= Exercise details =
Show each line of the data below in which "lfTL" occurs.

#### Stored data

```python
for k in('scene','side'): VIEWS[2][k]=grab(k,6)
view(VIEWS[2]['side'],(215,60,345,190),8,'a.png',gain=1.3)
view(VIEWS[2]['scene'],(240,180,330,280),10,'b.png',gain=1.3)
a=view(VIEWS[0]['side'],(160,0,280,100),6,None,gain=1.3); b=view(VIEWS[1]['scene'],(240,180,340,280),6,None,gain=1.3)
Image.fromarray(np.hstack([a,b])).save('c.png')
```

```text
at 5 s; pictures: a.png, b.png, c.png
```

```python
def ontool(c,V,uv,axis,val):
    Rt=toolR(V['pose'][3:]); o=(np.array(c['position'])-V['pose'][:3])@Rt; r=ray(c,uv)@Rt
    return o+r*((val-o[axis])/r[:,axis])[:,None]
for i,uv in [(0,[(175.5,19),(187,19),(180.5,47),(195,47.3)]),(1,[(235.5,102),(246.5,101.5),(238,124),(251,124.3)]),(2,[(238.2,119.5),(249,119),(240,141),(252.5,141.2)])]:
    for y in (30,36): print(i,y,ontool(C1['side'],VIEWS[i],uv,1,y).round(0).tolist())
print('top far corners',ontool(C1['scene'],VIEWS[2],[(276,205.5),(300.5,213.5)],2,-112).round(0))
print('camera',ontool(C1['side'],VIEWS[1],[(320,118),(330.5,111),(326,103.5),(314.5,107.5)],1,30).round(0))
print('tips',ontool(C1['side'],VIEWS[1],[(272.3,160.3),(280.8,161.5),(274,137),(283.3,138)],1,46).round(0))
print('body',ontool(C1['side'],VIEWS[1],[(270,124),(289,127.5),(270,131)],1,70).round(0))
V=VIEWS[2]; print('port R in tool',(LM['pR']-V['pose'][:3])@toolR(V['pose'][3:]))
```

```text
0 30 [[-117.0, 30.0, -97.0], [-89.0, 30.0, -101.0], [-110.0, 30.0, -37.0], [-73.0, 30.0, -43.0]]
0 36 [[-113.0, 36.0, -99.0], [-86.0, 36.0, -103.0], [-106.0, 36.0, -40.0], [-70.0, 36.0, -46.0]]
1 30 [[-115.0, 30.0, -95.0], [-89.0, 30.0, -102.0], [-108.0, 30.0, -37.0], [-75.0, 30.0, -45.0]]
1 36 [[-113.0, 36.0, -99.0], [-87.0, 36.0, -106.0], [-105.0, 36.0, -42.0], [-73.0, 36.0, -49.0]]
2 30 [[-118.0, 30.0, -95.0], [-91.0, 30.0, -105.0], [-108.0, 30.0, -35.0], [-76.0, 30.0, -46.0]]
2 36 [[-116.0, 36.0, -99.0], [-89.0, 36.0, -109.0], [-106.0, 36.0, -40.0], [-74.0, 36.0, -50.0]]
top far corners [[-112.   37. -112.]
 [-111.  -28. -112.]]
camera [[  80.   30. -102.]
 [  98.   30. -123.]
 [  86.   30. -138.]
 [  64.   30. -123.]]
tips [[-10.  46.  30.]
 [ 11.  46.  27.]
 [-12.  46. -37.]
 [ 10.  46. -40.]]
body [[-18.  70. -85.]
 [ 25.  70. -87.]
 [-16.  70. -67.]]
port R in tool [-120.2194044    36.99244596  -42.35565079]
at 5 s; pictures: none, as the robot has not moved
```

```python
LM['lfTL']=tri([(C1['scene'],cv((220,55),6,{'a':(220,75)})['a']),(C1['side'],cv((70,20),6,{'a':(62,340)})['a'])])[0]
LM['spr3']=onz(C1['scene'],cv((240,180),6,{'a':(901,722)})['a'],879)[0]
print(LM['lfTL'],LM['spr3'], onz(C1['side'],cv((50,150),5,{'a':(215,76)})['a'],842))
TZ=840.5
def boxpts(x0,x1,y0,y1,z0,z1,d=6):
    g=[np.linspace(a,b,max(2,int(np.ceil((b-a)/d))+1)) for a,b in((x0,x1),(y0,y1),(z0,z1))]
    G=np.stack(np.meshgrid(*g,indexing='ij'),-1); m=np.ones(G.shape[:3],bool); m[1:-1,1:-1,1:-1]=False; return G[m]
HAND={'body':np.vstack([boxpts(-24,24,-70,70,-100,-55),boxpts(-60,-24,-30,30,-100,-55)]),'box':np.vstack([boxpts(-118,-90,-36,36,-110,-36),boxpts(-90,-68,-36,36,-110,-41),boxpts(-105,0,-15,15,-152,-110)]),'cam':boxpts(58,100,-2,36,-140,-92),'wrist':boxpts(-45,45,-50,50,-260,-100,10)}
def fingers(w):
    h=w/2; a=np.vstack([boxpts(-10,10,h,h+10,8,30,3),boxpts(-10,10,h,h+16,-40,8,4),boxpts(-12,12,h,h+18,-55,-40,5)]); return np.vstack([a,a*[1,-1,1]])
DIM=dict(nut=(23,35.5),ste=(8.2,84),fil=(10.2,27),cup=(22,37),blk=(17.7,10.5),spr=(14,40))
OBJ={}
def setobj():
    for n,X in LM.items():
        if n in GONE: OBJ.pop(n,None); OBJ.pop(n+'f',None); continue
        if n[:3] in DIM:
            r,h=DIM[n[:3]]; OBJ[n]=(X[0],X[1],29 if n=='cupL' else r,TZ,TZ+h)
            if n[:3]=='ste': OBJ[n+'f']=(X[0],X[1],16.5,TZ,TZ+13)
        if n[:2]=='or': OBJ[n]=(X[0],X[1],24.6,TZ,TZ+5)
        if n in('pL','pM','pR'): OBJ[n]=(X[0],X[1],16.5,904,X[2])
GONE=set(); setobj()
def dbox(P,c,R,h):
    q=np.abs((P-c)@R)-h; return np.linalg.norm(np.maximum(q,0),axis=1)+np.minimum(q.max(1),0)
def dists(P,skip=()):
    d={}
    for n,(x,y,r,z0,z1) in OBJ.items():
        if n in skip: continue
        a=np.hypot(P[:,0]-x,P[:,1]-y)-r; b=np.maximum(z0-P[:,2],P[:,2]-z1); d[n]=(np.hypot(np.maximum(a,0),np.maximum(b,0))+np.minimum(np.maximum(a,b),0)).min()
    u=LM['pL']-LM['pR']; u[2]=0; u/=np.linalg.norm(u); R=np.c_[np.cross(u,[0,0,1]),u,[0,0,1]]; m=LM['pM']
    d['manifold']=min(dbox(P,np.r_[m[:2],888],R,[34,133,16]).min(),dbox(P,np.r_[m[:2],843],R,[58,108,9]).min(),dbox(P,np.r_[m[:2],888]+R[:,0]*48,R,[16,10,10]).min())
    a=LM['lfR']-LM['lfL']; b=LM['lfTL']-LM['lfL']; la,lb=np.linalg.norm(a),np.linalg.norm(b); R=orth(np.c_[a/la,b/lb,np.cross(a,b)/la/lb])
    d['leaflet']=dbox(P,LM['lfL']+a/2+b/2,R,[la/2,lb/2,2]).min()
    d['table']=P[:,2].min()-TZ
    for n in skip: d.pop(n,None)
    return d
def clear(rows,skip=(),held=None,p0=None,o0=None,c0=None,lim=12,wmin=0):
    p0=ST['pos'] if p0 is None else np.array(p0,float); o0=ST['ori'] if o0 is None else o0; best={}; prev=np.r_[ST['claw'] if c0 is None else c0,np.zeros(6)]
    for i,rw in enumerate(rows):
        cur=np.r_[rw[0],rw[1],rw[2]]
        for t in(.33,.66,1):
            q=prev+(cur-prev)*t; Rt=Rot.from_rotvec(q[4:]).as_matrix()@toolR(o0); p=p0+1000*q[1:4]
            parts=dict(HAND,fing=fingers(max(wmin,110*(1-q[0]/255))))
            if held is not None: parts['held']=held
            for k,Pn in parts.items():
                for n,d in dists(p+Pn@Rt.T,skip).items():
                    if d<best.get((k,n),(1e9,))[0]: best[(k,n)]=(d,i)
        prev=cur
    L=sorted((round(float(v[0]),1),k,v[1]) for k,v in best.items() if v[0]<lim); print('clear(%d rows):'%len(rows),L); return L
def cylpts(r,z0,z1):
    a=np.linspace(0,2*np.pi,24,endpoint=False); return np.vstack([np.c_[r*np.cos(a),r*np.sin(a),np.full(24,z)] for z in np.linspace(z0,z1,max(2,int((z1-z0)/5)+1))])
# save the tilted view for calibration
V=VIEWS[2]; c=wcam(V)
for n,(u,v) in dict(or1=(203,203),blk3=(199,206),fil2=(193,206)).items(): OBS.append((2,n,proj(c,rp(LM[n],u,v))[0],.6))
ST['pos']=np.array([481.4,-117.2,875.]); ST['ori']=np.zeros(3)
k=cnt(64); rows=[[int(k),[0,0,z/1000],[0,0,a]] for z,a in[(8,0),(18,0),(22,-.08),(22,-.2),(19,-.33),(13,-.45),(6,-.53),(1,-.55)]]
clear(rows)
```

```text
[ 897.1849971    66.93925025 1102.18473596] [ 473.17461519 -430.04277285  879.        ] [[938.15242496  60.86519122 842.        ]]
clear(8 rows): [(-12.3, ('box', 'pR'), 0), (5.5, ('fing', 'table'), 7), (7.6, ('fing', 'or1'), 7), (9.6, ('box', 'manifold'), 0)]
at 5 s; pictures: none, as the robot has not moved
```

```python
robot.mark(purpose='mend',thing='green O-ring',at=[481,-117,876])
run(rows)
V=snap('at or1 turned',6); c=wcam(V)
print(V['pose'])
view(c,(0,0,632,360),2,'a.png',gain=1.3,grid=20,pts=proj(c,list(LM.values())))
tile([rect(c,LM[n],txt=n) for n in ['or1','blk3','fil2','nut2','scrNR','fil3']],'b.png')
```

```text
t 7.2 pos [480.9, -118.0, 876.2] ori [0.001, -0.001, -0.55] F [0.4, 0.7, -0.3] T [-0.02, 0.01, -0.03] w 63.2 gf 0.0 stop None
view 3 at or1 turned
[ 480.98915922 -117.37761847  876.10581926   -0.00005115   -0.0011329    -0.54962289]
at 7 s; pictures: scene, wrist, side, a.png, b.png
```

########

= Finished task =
LM['lfTL']=tri([(C1['scene'],cv((220,55),6,{'a':(220,75)})['a']),(C1['side'],cv((70,20),6,{'a':(62,340)})['a'])])[0]
print(LM['lfTL'],LM['spr3'], onz(C1['side'],cv((50,150),5,{'a':(215,76)})['a'],842))
    a=LM['lfR']-LM['lfL']; b=LM['lfTL']-LM['lfL']; la,lb=np.linalg.norm(a),np.linalg.norm(b); R=orth(np.c_[a/la,b/lb,np.cross(a,b)/la/lb])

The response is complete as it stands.